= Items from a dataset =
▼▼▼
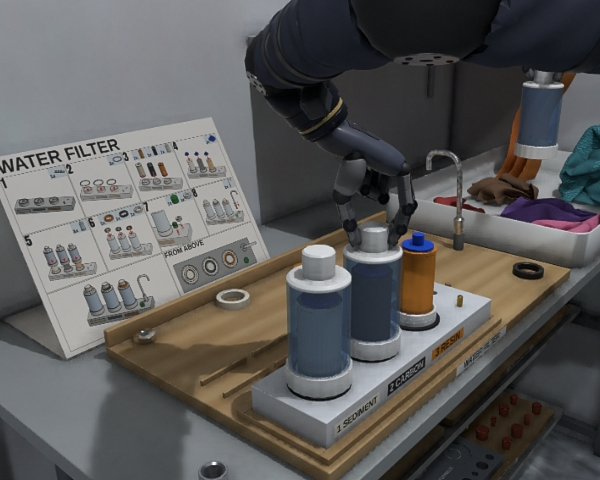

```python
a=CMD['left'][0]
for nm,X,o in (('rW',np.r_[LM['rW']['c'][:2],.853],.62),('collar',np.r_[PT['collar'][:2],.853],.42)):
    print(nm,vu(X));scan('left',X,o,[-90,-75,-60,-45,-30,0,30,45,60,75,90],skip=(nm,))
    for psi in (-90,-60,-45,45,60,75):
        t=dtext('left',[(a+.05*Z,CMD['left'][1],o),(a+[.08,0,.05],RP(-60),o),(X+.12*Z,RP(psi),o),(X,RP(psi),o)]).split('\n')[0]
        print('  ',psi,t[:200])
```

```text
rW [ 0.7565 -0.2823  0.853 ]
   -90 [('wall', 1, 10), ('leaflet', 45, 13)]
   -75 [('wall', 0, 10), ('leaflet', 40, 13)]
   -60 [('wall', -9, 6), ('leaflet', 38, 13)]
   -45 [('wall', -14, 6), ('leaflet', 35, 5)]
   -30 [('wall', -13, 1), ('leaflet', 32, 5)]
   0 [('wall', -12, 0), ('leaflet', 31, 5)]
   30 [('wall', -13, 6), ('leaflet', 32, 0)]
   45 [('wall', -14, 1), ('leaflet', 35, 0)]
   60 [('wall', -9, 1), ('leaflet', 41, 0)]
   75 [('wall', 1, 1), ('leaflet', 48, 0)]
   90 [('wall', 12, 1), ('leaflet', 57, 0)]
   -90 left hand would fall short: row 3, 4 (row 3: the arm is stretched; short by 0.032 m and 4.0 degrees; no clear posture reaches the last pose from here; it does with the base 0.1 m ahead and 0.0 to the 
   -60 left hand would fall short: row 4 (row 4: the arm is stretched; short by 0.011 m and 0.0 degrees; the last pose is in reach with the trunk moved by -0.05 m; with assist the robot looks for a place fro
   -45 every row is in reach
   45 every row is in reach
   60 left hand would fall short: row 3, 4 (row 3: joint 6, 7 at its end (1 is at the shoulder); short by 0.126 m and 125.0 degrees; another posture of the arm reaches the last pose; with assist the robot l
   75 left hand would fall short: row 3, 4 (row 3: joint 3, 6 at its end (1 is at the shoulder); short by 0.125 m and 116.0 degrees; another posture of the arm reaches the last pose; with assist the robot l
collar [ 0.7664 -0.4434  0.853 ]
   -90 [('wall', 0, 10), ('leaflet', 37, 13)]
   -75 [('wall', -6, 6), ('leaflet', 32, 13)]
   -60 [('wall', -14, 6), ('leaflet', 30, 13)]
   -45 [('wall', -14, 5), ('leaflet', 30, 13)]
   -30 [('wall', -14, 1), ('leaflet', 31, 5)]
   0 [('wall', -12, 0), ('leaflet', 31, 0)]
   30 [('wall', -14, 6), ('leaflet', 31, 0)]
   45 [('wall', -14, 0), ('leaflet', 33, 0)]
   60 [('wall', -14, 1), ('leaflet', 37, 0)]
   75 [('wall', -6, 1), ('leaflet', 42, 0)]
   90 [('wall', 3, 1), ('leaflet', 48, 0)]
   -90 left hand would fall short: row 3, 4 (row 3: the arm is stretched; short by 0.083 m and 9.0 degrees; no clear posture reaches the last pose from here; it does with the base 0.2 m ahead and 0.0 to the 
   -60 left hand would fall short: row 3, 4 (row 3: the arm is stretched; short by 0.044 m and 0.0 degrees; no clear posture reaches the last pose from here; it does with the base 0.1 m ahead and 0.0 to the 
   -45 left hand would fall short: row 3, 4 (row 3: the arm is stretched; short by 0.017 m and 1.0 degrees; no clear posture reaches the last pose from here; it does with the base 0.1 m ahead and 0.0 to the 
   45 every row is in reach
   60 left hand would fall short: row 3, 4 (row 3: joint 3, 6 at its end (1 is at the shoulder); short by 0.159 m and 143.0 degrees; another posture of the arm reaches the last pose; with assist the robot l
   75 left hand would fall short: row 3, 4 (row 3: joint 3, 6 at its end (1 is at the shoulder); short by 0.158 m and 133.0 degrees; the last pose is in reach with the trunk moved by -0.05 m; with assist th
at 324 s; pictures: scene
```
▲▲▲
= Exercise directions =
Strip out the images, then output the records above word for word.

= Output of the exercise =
```python
a=CMD['left'][0]
for nm,X,o in (('rW',np.r_[LM['rW']['c'][:2],.853],.62),('collar',np.r_[PT['collar'][:2],.853],.42)):
    print(nm,vu(X));scan('left',X,o,[-90,-75,-60,-45,-30,0,30,45,60,75,90],skip=(nm,))
    for psi in (-90,-60,-45,45,60,75):
        t=dtext('left',[(a+.05*Z,CMD['left'][1],o),(a+[.08,0,.05],RP(-60),o),(X+.12*Z,RP(psi),o),(X,RP(psi),o)]).split('\n')[0]
        print('  ',psi,t[:200])
```

```text
rW [ 0.7565 -0.2823  0.853 ]
   -90 [('wall', 1, 10), ('leaflet', 45, 13)]
   -75 [('wall', 0, 10), ('leaflet', 40, 13)]
   -60 [('wall', -9, 6), ('leaflet', 38, 13)]
   -45 [('wall', -14, 6), ('leaflet', 35, 5)]
   -30 [('wall', -13, 1), ('leaflet', 32, 5)]
   0 [('wall', -12, 0), ('leaflet', 31, 5)]
   30 [('wall', -13, 6), ('leaflet', 32, 0)]
   45 [('wall', -14, 1), ('leaflet', 35, 0)]
   60 [('wall', -9, 1), ('leaflet', 41, 0)]
   75 [('wall', 1, 1), ('leaflet', 48, 0)]
   90 [('wall', 12, 1), ('leaflet', 57, 0)]
   -90 left hand would fall short: row 3, 4 (row 3: the arm is stretched; short by 0.032 m and 4.0 degrees; no clear posture reaches the last pose from here; it does with the base 0.1 m ahead and 0.0 to the 
   -60 left hand would fall short: row 4 (row 4: the arm is stretched; short by 0.011 m and 0.0 degrees; the last pose is in reach with the trunk moved by -0.05 m; with assist the robot looks for a place fro
   -45 every row is in reach
   45 every row is in reach
   60 left hand would fall short: row 3, 4 (row 3: joint 6, 7 at its end (1 is at the shoulder); short by 0.126 m and 125.0 degrees; another posture of the arm reaches the last pose; with assist the robot l
   75 left hand would fall short: row 3, 4 (row 3: joint 3, 6 at its end (1 is at the shoulder); short by 0.125 m and 116.0 degrees; another posture of the arm reaches the last pose; with assist the robot l
collar [ 0.7664 -0.4434  0.853 ]
   -90 [('wall', 0, 10), ('leaflet', 37, 13)]
   -75 [('wall', -6, 6), ('leaflet', 32, 13)]
   -60 [('wall', -14, 6), ('leaflet', 30, 13)]
   -45 [('wall', -14, 5), ('leaflet', 30, 13)]
   -30 [('wall', -14, 1), ('leaflet', 31, 5)]
   0 [('wall', -12, 0), ('leaflet', 31, 0)]
   30 [('wall', -14, 6), ('leaflet', 31, 0)]
   45 [('wall', -14, 0), ('leaflet', 33, 0)]
   60 [('wall', -14, 1), ('leaflet', 37, 0)]
   75 [('wall', -6, 1), ('leaflet', 42, 0)]
   90 [('wall', 3, 1), ('leaflet', 48, 0)]
   -90 left hand would fall short: row 3, 4 (row 3: the arm is stretched; short by 0.083 m and 9.0 degrees; no clear posture reaches the last pose from here; it does with the base 0.2 m ahead and 0.0 to the 
   -60 left hand would fall short: row 3, 4 (row 3: the arm is stretched; short by 0.044 m and 0.0 degrees; no clear posture reaches the last pose from here; it does with the base 0.1 m ahead and 0.0 to the 
   -45 left hand would fall short: row 3, 4 (row 3: the arm is stretched; short by 0.017 m and 1.0 degrees; no clear posture reaches the last pose from here; it does with the base 0.1 m ahead and 0.0 to the 
   45 every row is in reach
   60 left hand would fall short: row 3, 4 (row 3: joint 3, 6 at its end (1 is at the shoulder); short by 0.159 m and 143.0 degrees; another posture of the arm reaches the last pose; with assist the robot l
   75 left hand would fall short: row 3, 4 (row 3: joint 3, 6 at its end (1 is at the shoulder); short by 0.158 m and 133.0 degrees; the last pose is in reach with the trunk moved by -0.05 m; with assist th
at 324 s; pictures: scene
```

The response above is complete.